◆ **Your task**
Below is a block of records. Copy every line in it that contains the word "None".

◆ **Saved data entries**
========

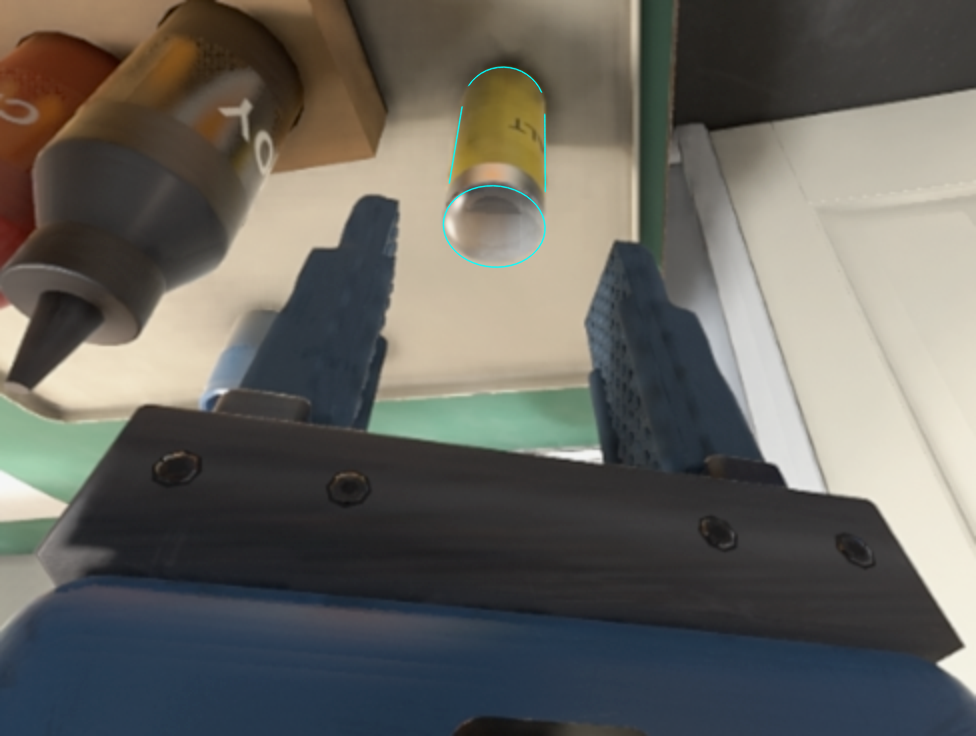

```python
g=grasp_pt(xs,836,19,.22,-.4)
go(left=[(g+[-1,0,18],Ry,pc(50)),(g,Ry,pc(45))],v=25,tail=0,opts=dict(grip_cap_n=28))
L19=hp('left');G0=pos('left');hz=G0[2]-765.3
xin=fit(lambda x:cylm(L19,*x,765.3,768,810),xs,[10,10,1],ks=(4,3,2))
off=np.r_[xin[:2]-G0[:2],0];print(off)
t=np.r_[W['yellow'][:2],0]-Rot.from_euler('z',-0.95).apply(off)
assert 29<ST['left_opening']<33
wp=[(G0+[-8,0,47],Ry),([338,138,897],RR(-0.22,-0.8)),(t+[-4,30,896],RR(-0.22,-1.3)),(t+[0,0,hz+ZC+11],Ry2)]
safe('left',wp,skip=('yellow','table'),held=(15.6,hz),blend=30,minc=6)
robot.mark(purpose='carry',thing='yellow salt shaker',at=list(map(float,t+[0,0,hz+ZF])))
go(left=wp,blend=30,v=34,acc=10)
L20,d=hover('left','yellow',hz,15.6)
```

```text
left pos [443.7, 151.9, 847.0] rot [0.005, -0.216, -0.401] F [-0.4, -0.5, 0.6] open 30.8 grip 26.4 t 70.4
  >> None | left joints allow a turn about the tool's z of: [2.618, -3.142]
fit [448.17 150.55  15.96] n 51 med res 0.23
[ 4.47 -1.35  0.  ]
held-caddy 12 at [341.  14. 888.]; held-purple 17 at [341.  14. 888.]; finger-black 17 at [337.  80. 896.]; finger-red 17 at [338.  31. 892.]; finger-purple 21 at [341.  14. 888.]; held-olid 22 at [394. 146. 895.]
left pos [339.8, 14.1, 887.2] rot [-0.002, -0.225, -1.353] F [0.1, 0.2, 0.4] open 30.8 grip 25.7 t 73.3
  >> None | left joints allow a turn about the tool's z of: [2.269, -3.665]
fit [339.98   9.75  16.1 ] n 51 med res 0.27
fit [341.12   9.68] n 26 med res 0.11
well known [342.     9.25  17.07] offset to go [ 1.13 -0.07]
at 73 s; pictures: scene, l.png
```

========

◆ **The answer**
  >> None | left joints allow a turn about the tool's z of: [2.618, -3.142]
  >> None | left joints allow a turn about the tool's z of: [2.269, -3.665]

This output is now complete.